Rien de cela à Asakusa. Pas de classes, juste des strates parallèles d’entertainment, des tempuras trop chers pour la qualité, pas assez de toilettes publiques, des flux permanents sauf aux heures creuses, de multiples colifichets, des grigris du quotidien, de multiples sentes pour pénétrer le territoire, pour s’exfiltrer. C’est bien.
B au sud m’envoie un message : “Nous quittons Beppu (qui est d’une laideur sans nom …).”
Cette plaque de chocolat allemande à 92% de cacao de Panama est venue à Tokyo en conteneur des mers. Le sucre est issu d’une floraison de noix de coco. Son fabricant offre un “monde de chocolat”. L’emballage de la plaque de 80 grammes en cellulose est compostable. En l’absence de compost familial, veuillez contacter votre organisme local de traitement des déchêts pour vous informer du procédé adéquate de recyclage de la cellulose à base de fibres de bois certifiée FSC. La plaque de chocolat coûte aussi cher qu’un déjeuner à Fudo servi depuis 60 ans.
Le livre Ecrire à Tokyo - Japon : d’autres récits est maintenant disponible à la vente au départ de Paris.
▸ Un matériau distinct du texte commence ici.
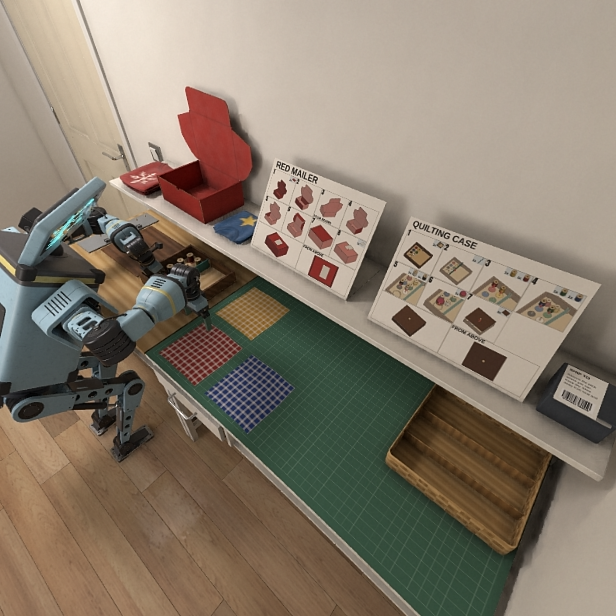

L’aboutissement d’un projet signe sa fin sans retour, sinon que de constater bientôt avec remords des coquilles passées inaperçues. Cette fin de projet est aussi une forme de petite mort, pas dénuée de tristesse donc.
Elle est aussi une naissance à accompagner par la main. L’ambition actuelle est de recueillir des interviews de contributeurs, de donner plus de corps au livre par des textes annexes, au moins, de regarder dans le tiroir du congélo si des idées autres s’y cachent à passer au mico-ondes, de sonder ce qui pourrait être fait pour aller au-delà du livre physique. Ne pas s’en tenir à l’objet. Ne pas le figer.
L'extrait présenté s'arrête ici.